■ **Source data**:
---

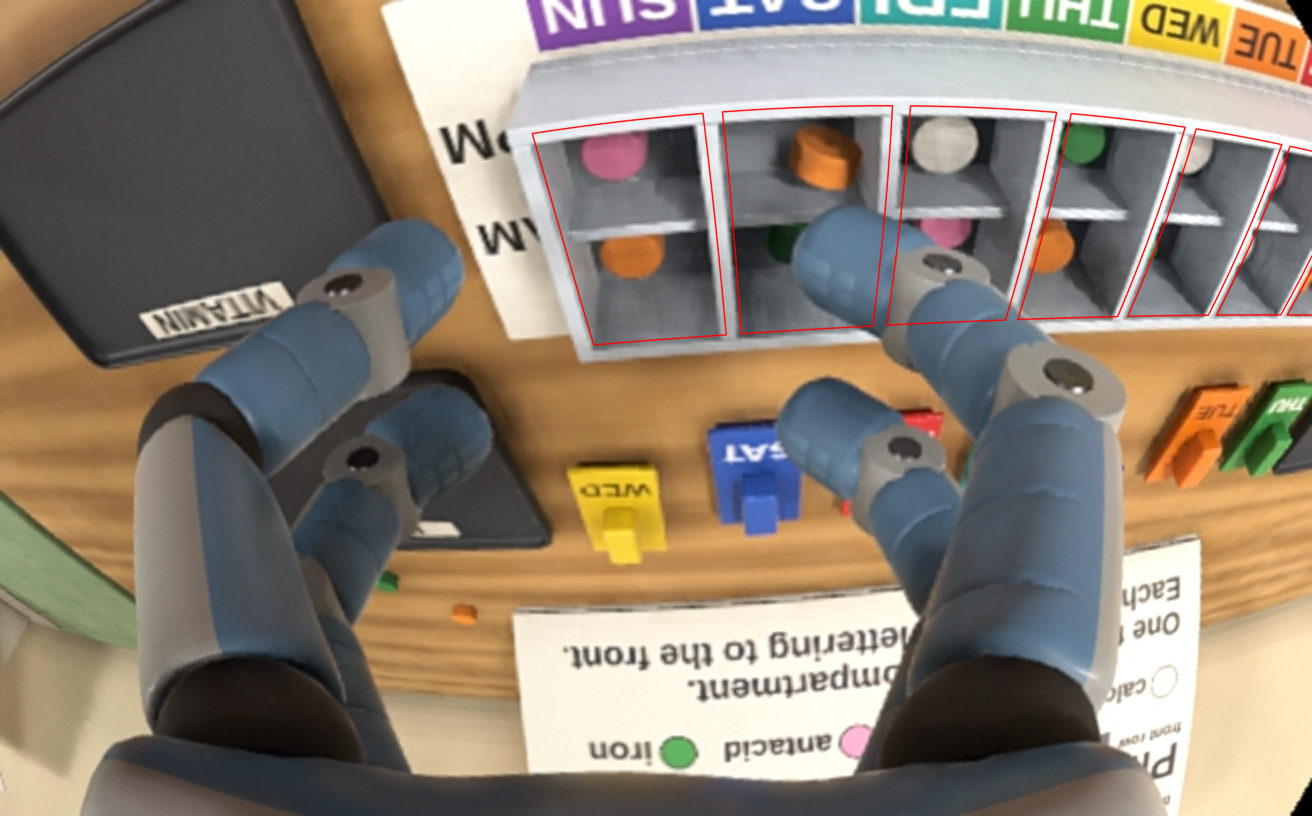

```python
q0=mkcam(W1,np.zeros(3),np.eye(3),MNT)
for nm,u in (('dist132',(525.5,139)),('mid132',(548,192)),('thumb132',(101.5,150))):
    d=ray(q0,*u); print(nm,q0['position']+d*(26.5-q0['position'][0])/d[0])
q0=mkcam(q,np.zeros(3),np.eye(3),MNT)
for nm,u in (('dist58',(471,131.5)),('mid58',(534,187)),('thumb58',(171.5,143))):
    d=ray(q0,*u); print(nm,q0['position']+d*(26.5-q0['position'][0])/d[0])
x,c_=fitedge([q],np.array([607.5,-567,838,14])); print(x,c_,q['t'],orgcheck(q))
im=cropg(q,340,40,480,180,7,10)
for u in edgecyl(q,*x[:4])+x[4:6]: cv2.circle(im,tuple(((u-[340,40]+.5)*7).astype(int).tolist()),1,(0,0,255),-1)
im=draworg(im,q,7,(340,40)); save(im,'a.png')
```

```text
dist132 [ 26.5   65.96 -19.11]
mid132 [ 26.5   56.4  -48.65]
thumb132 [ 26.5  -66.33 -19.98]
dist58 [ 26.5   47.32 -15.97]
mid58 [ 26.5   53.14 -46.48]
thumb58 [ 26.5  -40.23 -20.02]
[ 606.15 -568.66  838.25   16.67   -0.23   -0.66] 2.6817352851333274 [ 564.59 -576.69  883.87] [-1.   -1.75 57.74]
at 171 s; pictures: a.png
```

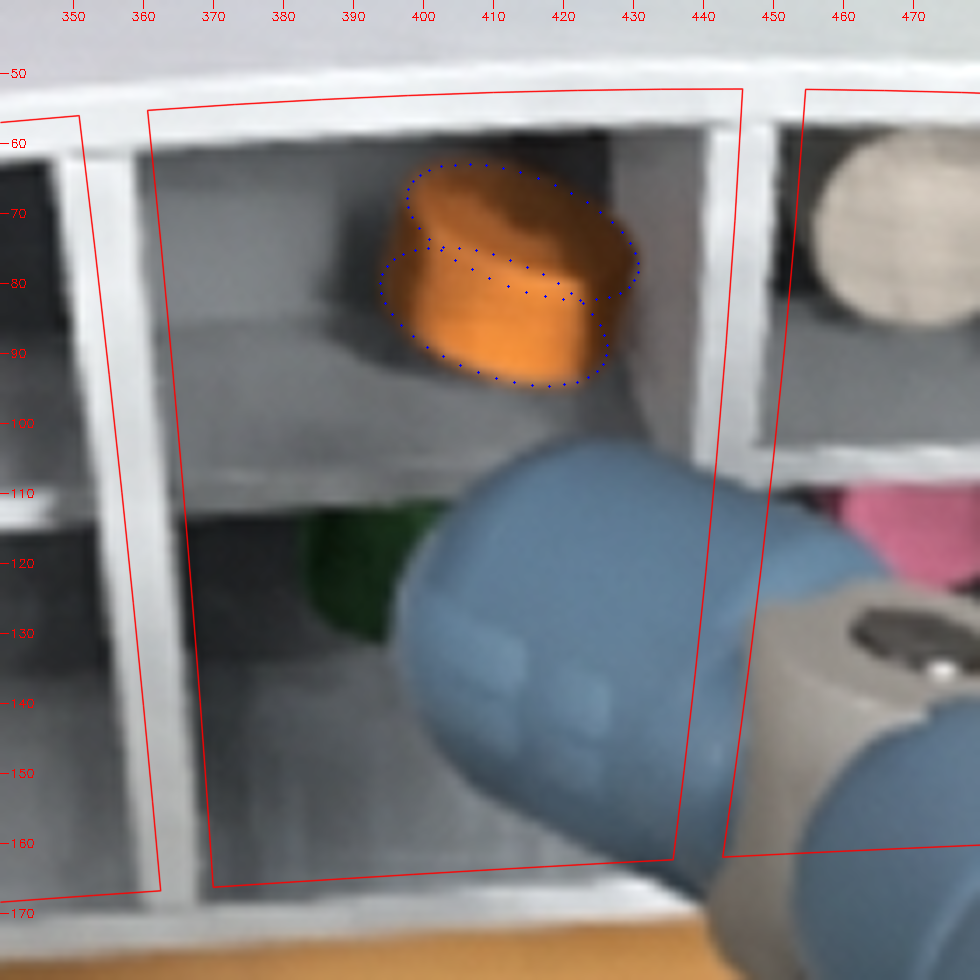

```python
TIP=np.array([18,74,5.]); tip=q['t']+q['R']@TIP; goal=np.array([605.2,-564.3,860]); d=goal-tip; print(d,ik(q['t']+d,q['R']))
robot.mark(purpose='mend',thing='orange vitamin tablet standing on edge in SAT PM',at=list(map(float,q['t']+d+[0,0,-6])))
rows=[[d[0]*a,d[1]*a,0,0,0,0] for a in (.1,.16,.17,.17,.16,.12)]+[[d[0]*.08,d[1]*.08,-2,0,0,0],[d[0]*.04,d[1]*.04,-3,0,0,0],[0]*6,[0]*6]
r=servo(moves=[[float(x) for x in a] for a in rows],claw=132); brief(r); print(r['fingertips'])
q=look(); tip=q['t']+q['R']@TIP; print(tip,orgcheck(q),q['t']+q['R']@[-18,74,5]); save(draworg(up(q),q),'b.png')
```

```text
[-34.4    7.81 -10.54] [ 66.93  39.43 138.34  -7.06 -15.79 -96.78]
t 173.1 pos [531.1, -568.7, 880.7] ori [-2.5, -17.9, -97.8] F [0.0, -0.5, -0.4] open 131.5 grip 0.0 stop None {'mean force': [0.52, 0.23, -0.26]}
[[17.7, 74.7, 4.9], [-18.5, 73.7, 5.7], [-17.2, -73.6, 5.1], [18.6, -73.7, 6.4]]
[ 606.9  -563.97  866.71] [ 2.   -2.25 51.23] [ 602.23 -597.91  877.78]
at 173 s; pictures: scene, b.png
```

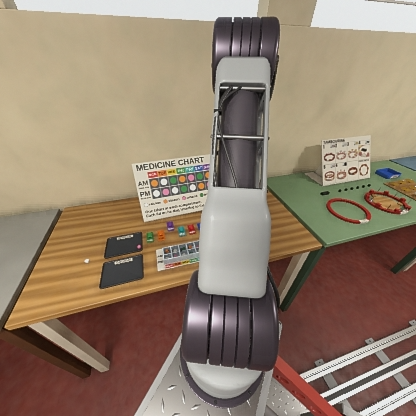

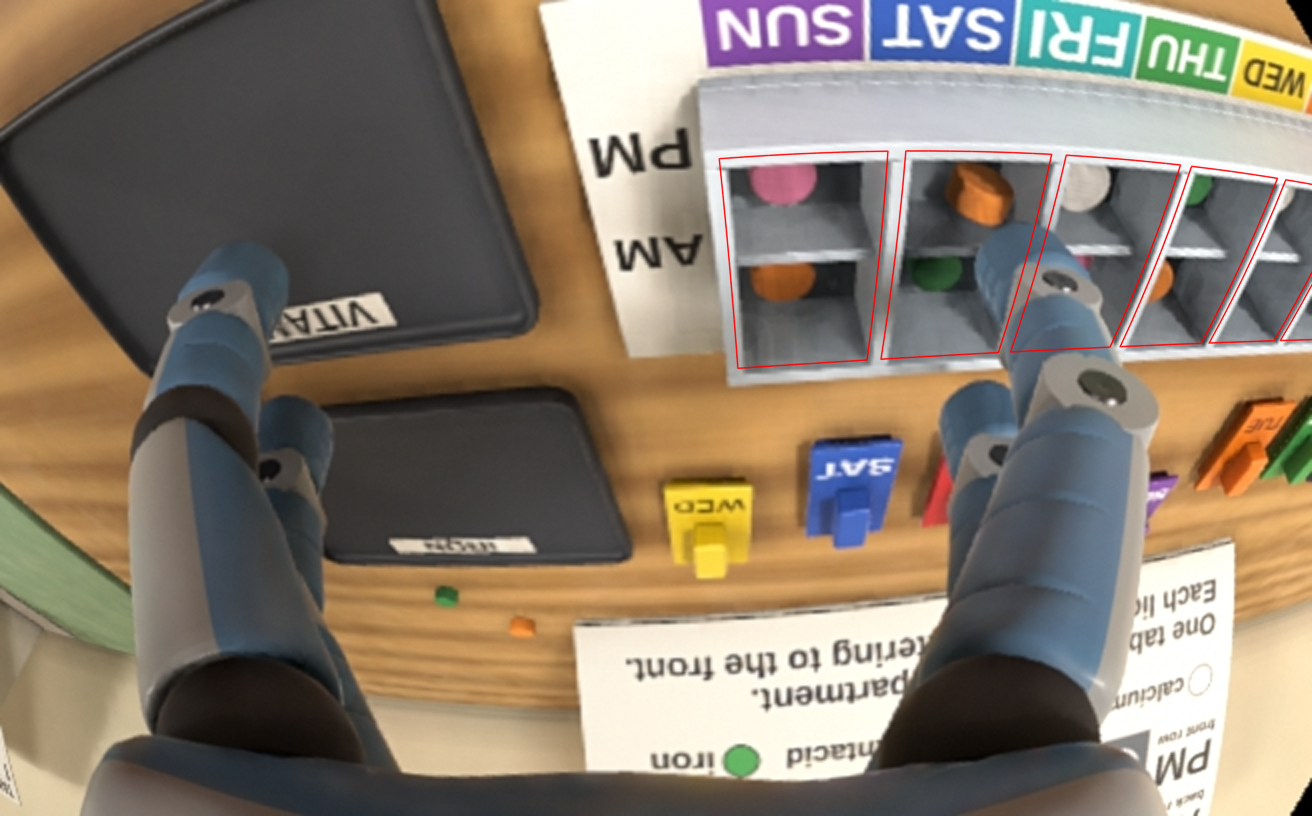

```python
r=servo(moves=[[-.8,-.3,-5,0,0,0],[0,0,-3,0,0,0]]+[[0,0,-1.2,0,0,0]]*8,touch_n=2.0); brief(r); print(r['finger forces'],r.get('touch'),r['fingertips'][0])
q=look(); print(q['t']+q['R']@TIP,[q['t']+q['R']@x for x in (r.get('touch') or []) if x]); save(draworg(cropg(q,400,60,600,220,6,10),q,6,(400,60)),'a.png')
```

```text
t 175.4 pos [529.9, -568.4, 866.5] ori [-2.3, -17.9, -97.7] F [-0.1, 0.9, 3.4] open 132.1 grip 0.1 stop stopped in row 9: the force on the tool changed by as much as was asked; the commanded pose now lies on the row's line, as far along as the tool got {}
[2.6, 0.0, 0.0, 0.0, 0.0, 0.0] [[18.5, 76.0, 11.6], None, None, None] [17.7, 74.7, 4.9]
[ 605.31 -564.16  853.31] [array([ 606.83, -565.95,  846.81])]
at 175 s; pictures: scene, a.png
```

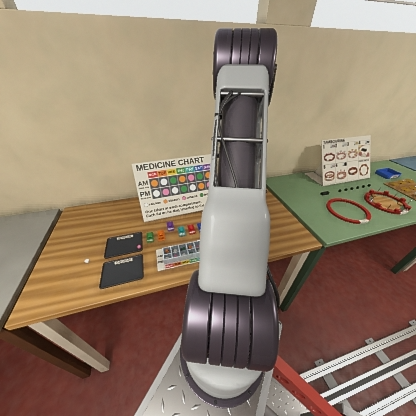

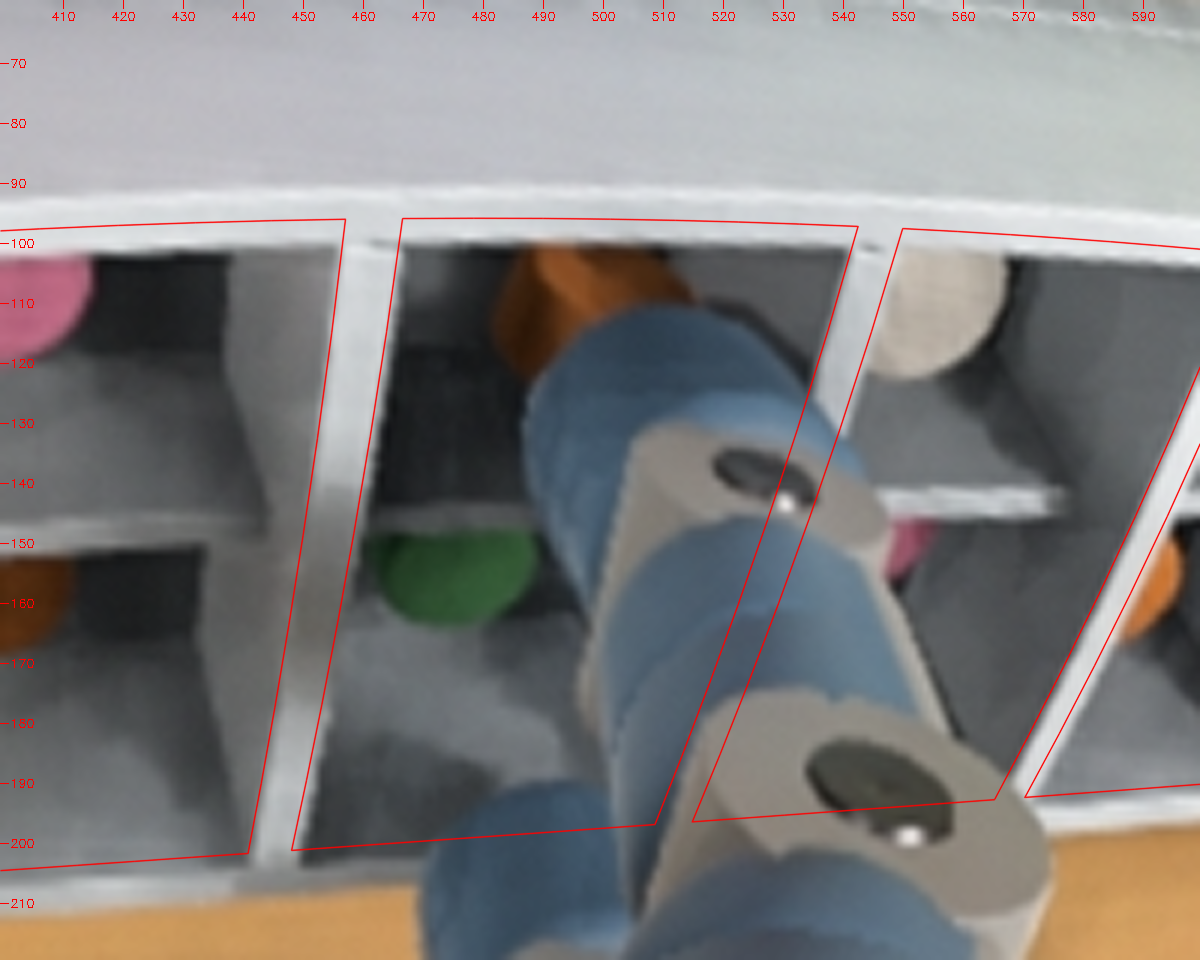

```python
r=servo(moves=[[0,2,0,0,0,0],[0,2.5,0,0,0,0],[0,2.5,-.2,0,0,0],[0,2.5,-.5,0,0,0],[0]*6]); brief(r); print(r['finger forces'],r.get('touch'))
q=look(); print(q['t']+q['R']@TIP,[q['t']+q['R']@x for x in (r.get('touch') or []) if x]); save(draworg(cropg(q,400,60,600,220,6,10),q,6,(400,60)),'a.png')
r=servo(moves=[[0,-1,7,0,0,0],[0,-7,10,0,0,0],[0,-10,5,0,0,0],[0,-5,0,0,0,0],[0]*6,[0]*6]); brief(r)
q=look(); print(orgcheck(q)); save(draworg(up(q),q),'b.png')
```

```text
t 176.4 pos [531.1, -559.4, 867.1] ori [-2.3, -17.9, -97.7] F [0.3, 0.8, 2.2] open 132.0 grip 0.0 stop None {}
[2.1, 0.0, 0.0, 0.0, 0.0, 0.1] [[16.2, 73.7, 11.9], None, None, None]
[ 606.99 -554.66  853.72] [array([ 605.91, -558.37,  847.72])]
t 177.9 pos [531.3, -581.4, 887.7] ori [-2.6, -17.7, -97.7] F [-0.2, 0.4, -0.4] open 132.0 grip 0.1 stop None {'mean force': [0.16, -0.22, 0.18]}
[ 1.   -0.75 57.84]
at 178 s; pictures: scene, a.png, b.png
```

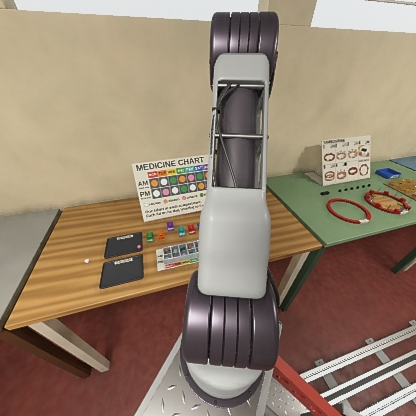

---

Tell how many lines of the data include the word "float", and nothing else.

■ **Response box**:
2